Through alcohol, I had come to understand my mother better. It was as if I had met the enemy and she was me. So I joined her. With money in my pockets, I stood the two of us our daily ration of booze: "I'll have a fifth of Johnnie Walker, Black Label, Mom, and here, get yourself a bottle of whatever."
This was a new twist to the family relationship. With her son drinking, Mother actually became more relaxed and downright temperate for a short period. Now it was I, not Mother, who was out of control and excessive. Older brother Michael didn't drink, just shook his head at me, and kept on reading his beloved books. Michael Hodel would one day become one of the stalwart radio announcers on L.A.'s KPFK-FM, with his own sci-fi program, Hour-25, as well as a science fiction editor and writer. Michael's Enter the Lion: A Posthumous Memoir of Mycroft Holmes is still considered a detective-fiction cult classic among Conan Doyle fans.
During my thirty-day leave, Mother, in good spirits one afternoon, turned to me and said, "Steven, let's go to a real Hollywood party tonight.

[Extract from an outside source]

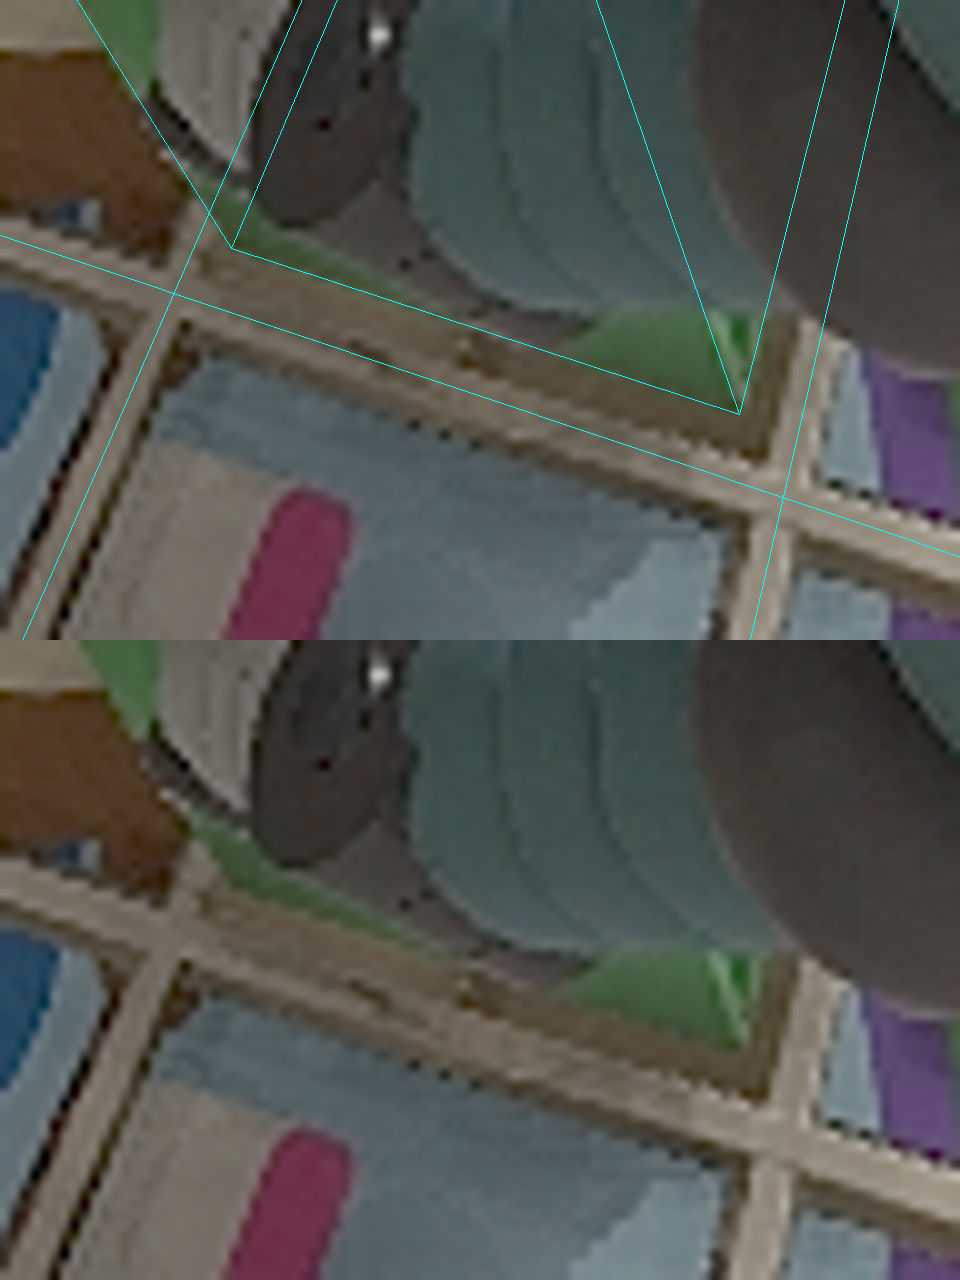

I haven't been to one in years. It will be like the old days. I have a friend who called and invited us. It's at her home in the hills. She's an actress and knows a lot of the Hollywood people from the studios. It should be fun."
I was in a good mood myself that afternoon, and up for some fun, so I needed no convincing. What I found at that home that night was far more than I bargained for. In fact, it would change my life.
*Hortensia Laguda Hodel Starke in the early 1960s obtained a divorce from Father through papal dispensation, remarried, and in the 1980s would be elected to the Philippine Congress, representing the people of Negros Occidental (in the southern Philippines), where she owned and operated a 450-acre sugar plantation.
10
Kiyo
I have very few memories of what went on at the party in the Hollywood Hills that afternoon, because whoever I met and whatever I saw was erased by the presence of Amilda Kiyoko Tachibana Mclntyre, known to her friends as Kiyo. Kiyo was a beautiful Eurasian. With her round face, onyx eyes, and straight jet-black hair that flowed like a waterfall to just below her tight buttocks, she was irresistible magic to a sailor newly home on leave.
Kiyo had been a singer and a dancer and had performed in several feature films. She also taught piano and, in the years before the dawning of the Age of Aquarius, was an astrologer to many entertainers and other show-business personalities. She was thirty, sophisticated, smart, eloquent, and she knew from the moment I walked through her front door and our eyes met that I was a goner. We engaged in small talk as she deftly fended off the attentions of other guests. Then, as the afternoon wore on and guests began to leave, we found ourselves touching one another and finding excuses to cross one another's paths in parts of her house where no one else would disturb us. Maybe there were others looking at us, but it seemed as if Kiyo and I had been transported to a world of our own. My mother left the party, but I remained behind, transfixed by Kiyo's beauty and apparent interest in me and determined to find out more about her. She was the most enchanting person I had ever met.